Я отвечаю, что нет, не слышал, а сам не могу поверить, что такое могло произойти. Чтобы сам Сталин умер, Сталин, о котором мы в школе учили массу стихотворений разных поэтов всех союзных республик, начиная с Джамбула Джабаева и кончая народными стихами «Два сокола ясных» – быть такого не может. Сталин, которого я помню ещё с огромной картины «Утро Родины» во всю огромную стену и от пола до потолка высотой почти четыре метра актового зала нашего детского сада, где проходили все утренники и где мы делали зарядку, а на картине он был изображён в маршальском мундире с перекинутым через руку плащом, задумчивым и вглядывающимся в бескрайние колосящиеся нивы с дымящимися трубами каких-то заводов на самом горизонте, и чтобы такой Сталин умер – не может такого быть! Сталин, о котором пелись чуть ли не все песни по праздникам по радио, да и не только по радио. Ведь очень часто мимо нашей школы шли колонны солдат расположенной поблизости воинской части и пели свою строевую песню:
Артиллеристы, Сталин дал приказ!
Артиллеристы, зовёт Отчизна нас!
Из сотен тысяч батарей
За слезы наших матерей,
За нашу Родину — огонь! Огонь!
И чтобы этот Сталин умер – нет! А по праздникам, когда был военный парад, то был и воздушный парад. И тогда самолёты летели строем из слов «СЛАВА СТАЛИНУ». После парада начиналась демонстрация трудящихся, на которой несли транспаранты с надписями «Под руководством партии, под водительством Сталина – вперёд, к победе коммунизма!» Вообще очень многое тогда называлось «сталинским»: «сталинские пятилетки», «десять сталинских ударов», «сталинские лесополосы», «сталинские стипендии» и так далее.
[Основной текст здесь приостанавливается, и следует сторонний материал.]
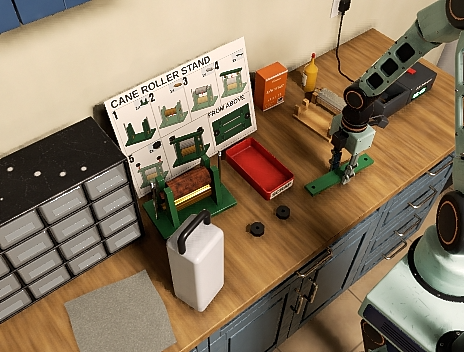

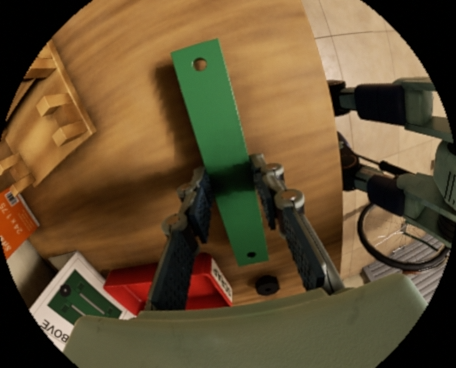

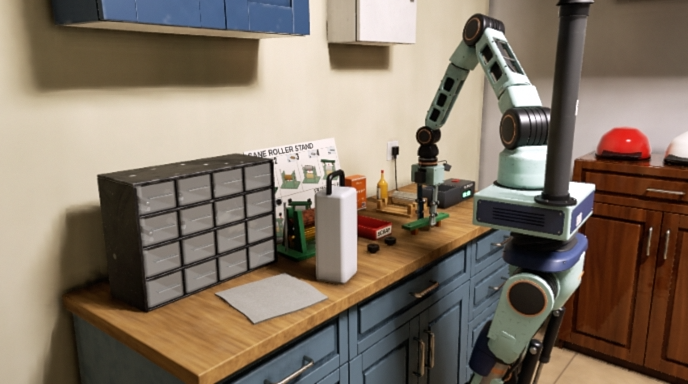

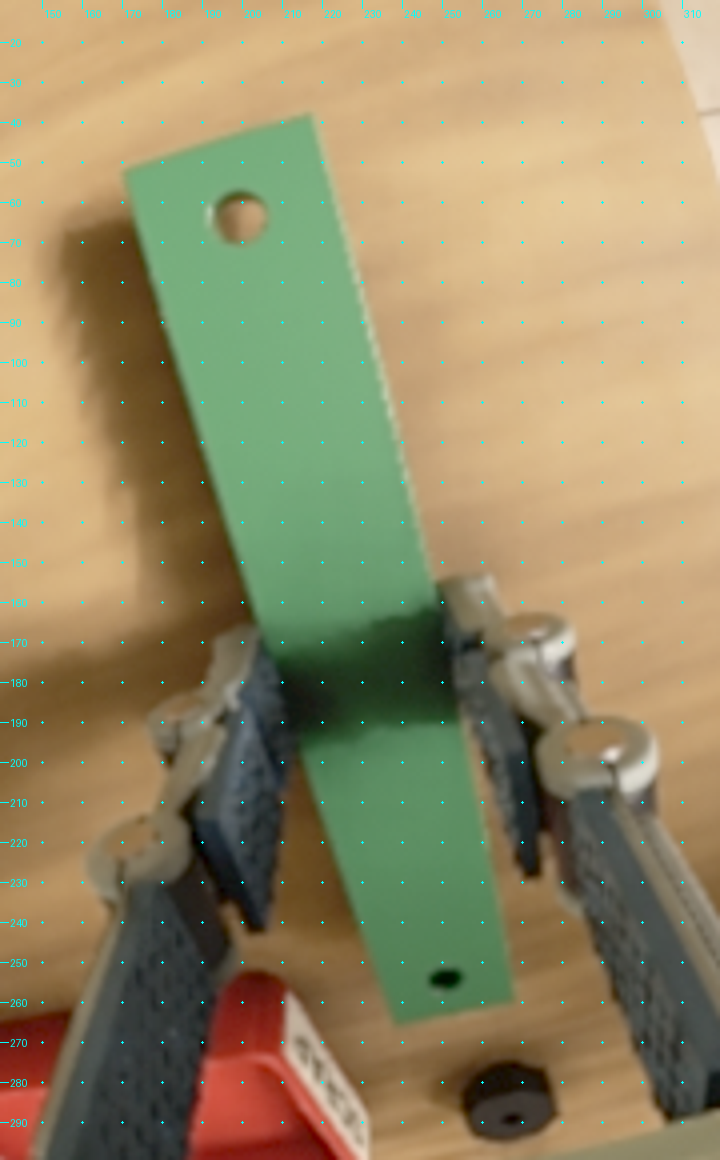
Но постепенно стало доходить до моего сознания, что это всё-таки произошло, что это таки случилось, что не зря все последние дни страна была в напряжении и что это тяжелейший удар. Внезапно я осознал, что для меня лично это двойной удар. Ведь теперь я до конца своей жизни не смогу праздновать свой день рождения – ну кто же в такой ужасно тяжёлый день сможет что-либо праздновать?
Полностью удручённый, я пришёл в школу. Первый урок прошёл как-то необычно тихо, все мальчишки вели себя непривычно спокойно. Звонок на перемену – и никто не выбегает из класса, вообще никто по длинному школьному коридору не бегает, никто никого не толкает, никто не орёт во всю глотку – очень удивительно! И это в нашей двадцать шестой мужской средней школе! Да у нас всегда на переменах такое творилось, что сейчас и представить трудно: почти все бегали, толкались, сбивали с ног один другого и тому подобное.
Как сейчас вижу перед собой картину – по коридору идёт учительница, а кто-то из учеников ей сзади в пальто плеснул чернила из «невыливайки», а она даже не почувствовала это и пошла дальше в учительскую. Это только название было такое у чернильницы «невыливайка», которое оправдывалось только при очень аккуратном ношении, а на самом деле можно было резким движением ещё как плеснуть чернилами! А что делалось на уроках пения, которое наш класс не хотел признавать – под партами стучали ногами, а сами громко мычали с выражением на лице «Это не я», срывая таким способом уроки. И вот сейчас тихая перемена!
Прошёл я до конца коридора и заглянул за угол в перпендикулярный коридор, а там, напротив учительской, уже стоит почётный караул из школьников со вскинутыми в пионерском салюте руками и двумя приспущенными знамёнами. Поражённый происходящим, я вернулся в класс. Вторым у нас должен быть урок украинского языка. И вот открывается дверь класса, заходит наша «украинка» и сразу же у двери объявляет: «Диты, наш батько помэр!» Кидает классный журнал на стол, опускается на стул и до конца урока рыдает во весь голос, а голова её лежит на сложенных на столе руках. Весь класс сидит притихший и подавленный. После этого нам объявили, что уроков больше сегодня не будет, что все могут идти домой и что вообще три дня из-за траура уроков не будет. Мы все разошлись по домам.
Подписывайтесь на телеграм-канал журнала "ИсраГео"!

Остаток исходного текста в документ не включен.